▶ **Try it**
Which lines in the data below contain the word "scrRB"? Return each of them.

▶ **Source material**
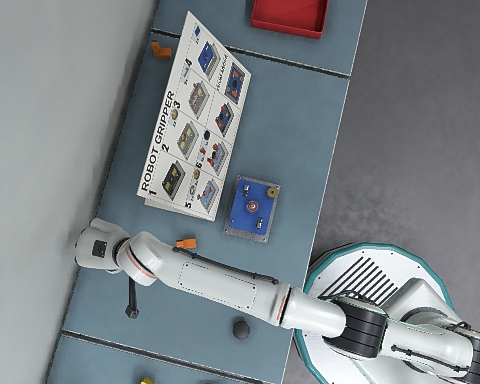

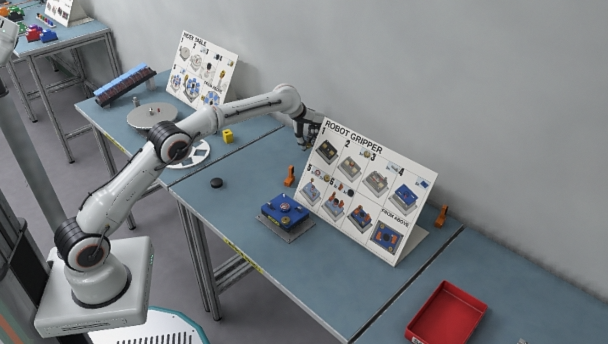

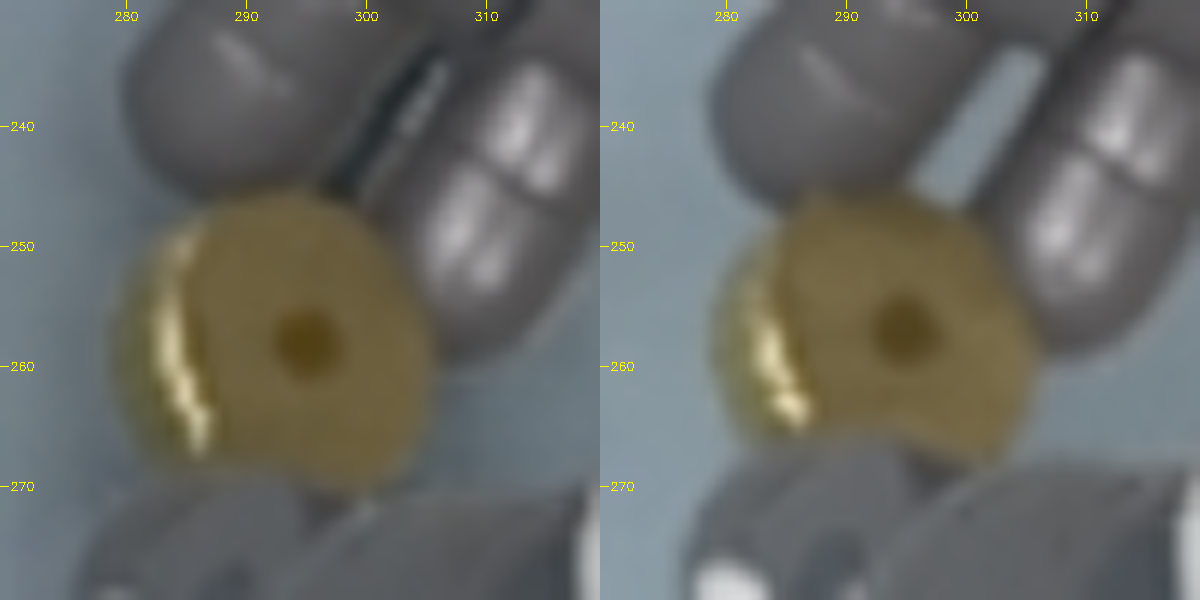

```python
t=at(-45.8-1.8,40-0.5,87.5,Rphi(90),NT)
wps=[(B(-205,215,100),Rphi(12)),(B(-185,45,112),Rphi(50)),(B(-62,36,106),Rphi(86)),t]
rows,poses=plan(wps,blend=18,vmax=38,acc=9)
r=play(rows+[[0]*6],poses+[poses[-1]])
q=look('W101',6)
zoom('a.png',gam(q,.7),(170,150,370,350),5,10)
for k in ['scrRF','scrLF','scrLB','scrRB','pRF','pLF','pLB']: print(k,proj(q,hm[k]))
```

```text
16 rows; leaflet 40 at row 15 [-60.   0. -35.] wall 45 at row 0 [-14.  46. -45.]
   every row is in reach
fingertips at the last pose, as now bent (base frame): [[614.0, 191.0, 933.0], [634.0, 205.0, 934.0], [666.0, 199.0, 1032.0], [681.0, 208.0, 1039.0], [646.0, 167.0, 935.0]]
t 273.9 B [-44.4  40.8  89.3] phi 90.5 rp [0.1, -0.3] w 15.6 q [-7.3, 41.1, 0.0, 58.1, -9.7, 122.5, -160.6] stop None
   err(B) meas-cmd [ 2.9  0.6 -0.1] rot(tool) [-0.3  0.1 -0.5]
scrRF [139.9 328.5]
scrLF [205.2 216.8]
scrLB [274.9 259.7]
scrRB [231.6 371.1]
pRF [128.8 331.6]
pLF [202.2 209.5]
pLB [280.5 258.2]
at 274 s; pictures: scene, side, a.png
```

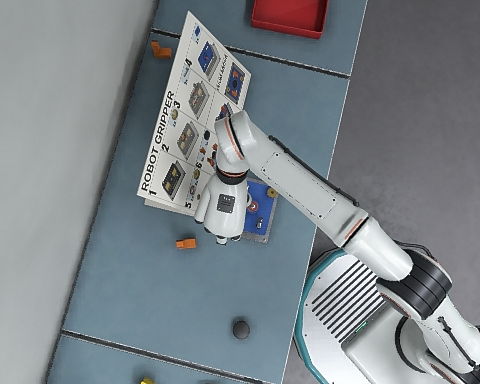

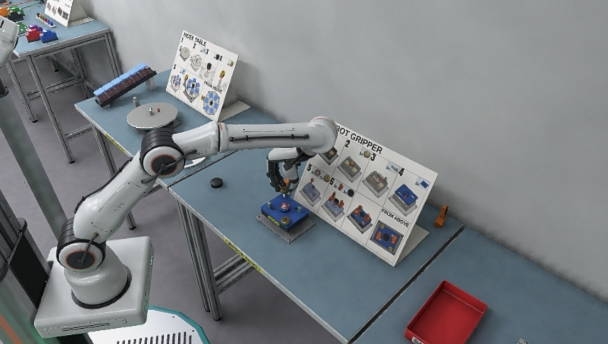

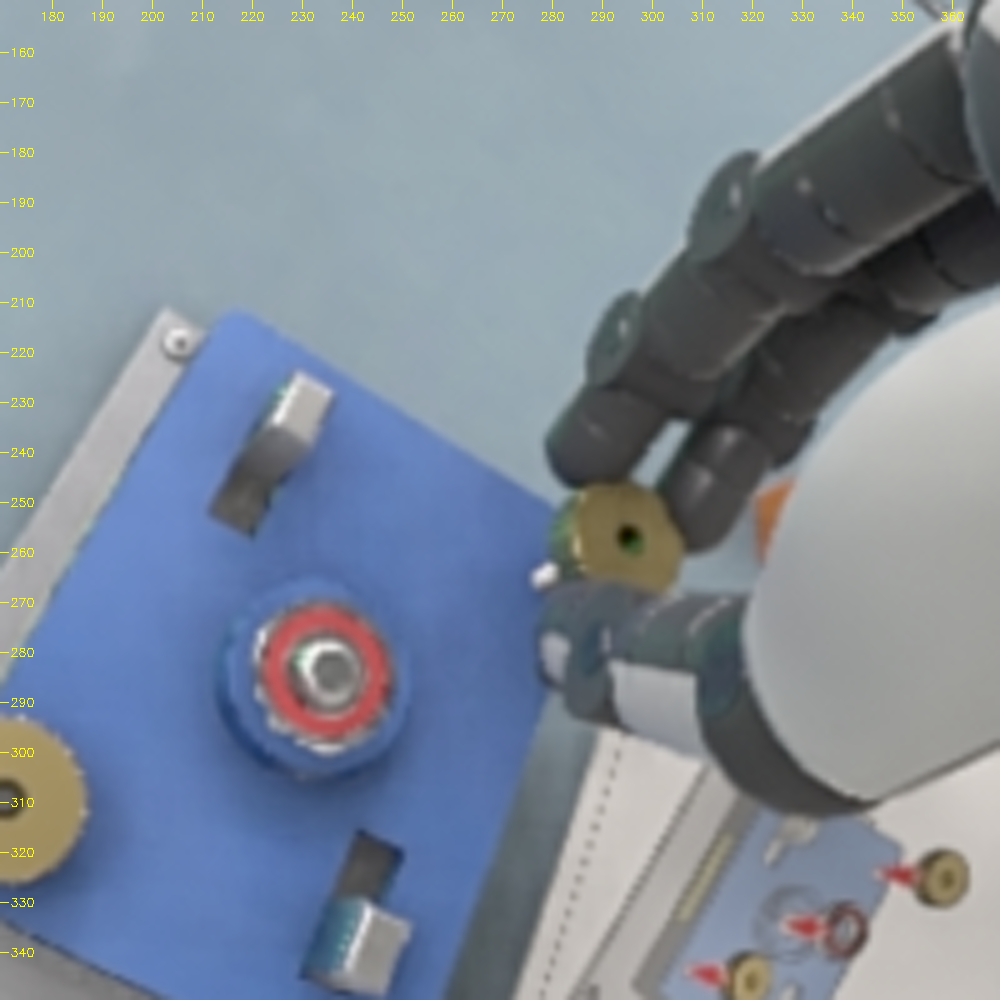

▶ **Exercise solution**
for k in ['scrRF','scrLF','scrLB','scrRB','pRF','pLF','pLB']: print(k,proj(q,hm[k]))
scrRB [231.6 371.1]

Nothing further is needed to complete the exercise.